O mecânico Eduardo Jesus Rodrigues, de 24 anos, preso após matar brutalmente o empresário Flávio Cruz Barbosa dentro de uma oficina no Setor de Oficinas Norte, afirmou em depoimento à polícia que é “do bem” e não se considera perigoso.
Segundo informações da Metrópoles, Eduardo confessou o crime e relatou detalhes da execução, que chocou moradores do Distrito Federal.
Crime brutal dentro da oficina
De acordo com a investigação da Polícia Civil do Distrito Federal, o suspeito trabalhava havia apenas um dia na oficina de restauração de carros antigos pertencente à vítima.
Imagens de câmeras de segurança mostram o momento em que Eduardo chega ao local e agride Flávio Cruz Barbosa com um chute no rosto enquanto ele estava sentado. Em seguida, o criminoso desfere diversas facadas contra o empresário.
Após derrubar a vítima, o autor utilizou uma roda de ferro para esmagar repetidamente a cabeça do patrão já desacordado. Depois, arrastou o corpo pelo chão da oficina, deixando um rastro de sangue.
“Queria decapitar”
Em depoimento, Eduardo afirmou que pretendia decapitar a vítima, mas desistiu ao perceber que o empresário já estava morto.

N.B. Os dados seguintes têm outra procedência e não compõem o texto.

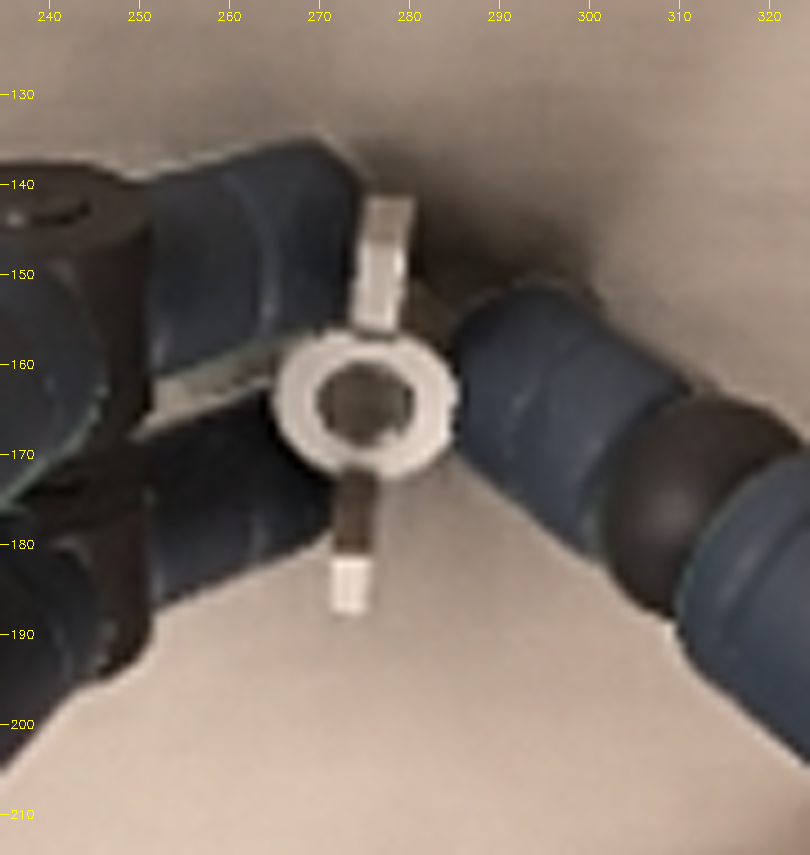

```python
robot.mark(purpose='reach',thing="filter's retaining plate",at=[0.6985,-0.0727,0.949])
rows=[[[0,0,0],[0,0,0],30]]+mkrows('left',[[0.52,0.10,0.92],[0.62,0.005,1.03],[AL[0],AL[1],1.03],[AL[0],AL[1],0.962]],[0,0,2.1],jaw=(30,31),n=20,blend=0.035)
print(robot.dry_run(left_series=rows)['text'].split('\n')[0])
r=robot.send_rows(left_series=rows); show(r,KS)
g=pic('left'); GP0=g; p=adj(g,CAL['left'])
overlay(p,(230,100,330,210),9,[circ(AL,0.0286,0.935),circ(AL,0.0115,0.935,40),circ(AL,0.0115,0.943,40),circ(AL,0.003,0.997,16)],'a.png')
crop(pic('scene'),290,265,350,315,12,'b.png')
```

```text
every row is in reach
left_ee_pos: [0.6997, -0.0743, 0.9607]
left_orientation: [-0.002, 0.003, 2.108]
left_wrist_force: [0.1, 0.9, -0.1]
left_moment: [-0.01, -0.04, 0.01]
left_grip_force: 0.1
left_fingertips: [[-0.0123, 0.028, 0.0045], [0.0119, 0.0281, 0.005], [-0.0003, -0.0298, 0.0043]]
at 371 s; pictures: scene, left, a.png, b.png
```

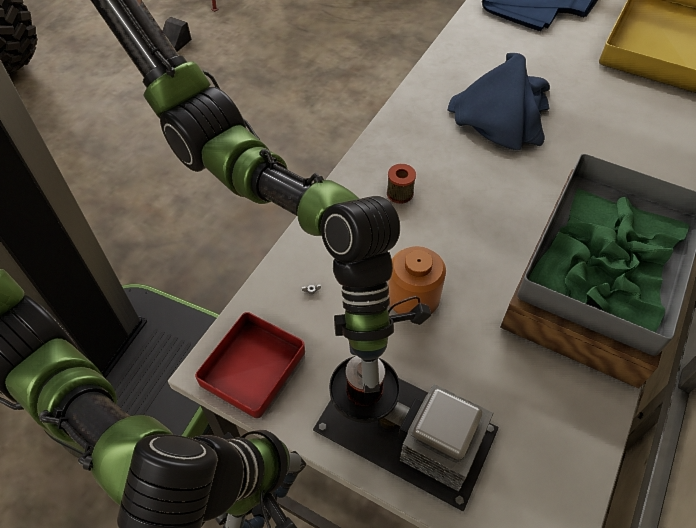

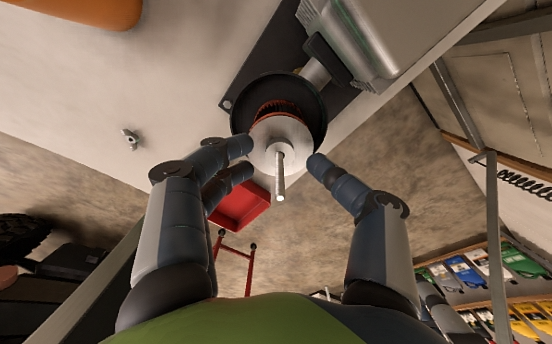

Ainda segundo a polícia, ele declarou que vinha sofrendo ameaças e zombarias do patrão e alegou que a vítima teria ligação com um estupro coletivo sofrido por ele há cerca de quatro anos.
O suspeito também disse ser usuário de drogas, embora tenha afirmado estar sem consumir entorpecentes desde o início deste ano.
Histórico criminal e transtornos mentais
A Polícia Militar do Distrito Federal informou que Eduardo possui antecedentes por porte de arma branca e tráfico de drogas.
Segundo a PCDF, o homem apresenta transtornos mentais. Ele é natural de Luziânia e morava em Taguatinga.
Quem era a vítima
Flávio Cruz Barbosa, de 49 anos, era conhecido em Brasília pelo trabalho com restauração de veículos antigos e pela atuação no mercado de cervejas artesanais.
O empresário havia acabado de retornar de uma viagem de trabalho a Alexânia ao lado do irmão, Leonardo Cruz. Poucos minutos antes do crime, Leonardo deixou a oficina.
“Meu irmão era muito amado pelos familiares e amigos”, lamentou o irmão da vítima.